Today, March 10, the Seanad has just approved a motion for Ireland to opt-in to new European collective measures to prohibit hate speech. The decision comes after Justice Minister of Ireland, Helen McEntee, participated in the Justice and Home Affairs Council in Brussels on March 3 and 4 and spoke out in favour of the measures. Now the Seanad is calling on the government to start working on enacting an effective hate crime law in Ireland, where minority groups still have no protection against hate violence.
The main topic discussed during the Justice and Home Affairs Council was the European response to the situation in Ukraine and the outcome was the activation of the Temporary Protection Directive, a measure that will grant international protection to those fleeing their homes in the country under invasion.
The motion for Ireland to opt-in to EU wide directive against Hate Crime & Hate Speech is approved by Seanad with overwhelming support from speakers – and calls for Govt to get on with enacting robust Hate Crime law here in Ireland.@Fiona_Kildare @barrymward @marie_sherlock https://t.co/oh9jCK13un
— NXF (@nxfie) March 10, 2022
Another major topic discussed during the meeting was the proposal to add hate speech and hate crimes to the list of crimes included in the Treaty on the Functioning of the European Union (TFEU) and a vast majority, including Ireland, was in favour of the initiative.
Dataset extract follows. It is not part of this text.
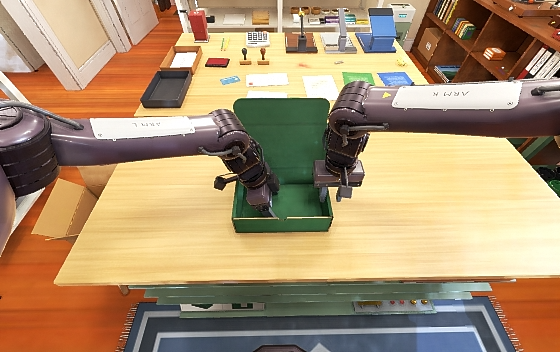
“Hate Crime and Hate Speech undermine the very foundations of a democratic and inclusive society, and the common values enshrined in the EU treaties.” commented minister McEntee “A collective response at European level is needed to effectively address the challenges raised by hate speech and hate crime, and extending the Euro crimes list is the first step in addressing this. Ireland welcomes the proposed initiative and arrangements are being made to allow Ireland to opt-in to this measure.”
Joining fellow EU Justice and Home Affairs Ministers in Brussels to discuss how we can quickly and humanely help our Ukrainian friends.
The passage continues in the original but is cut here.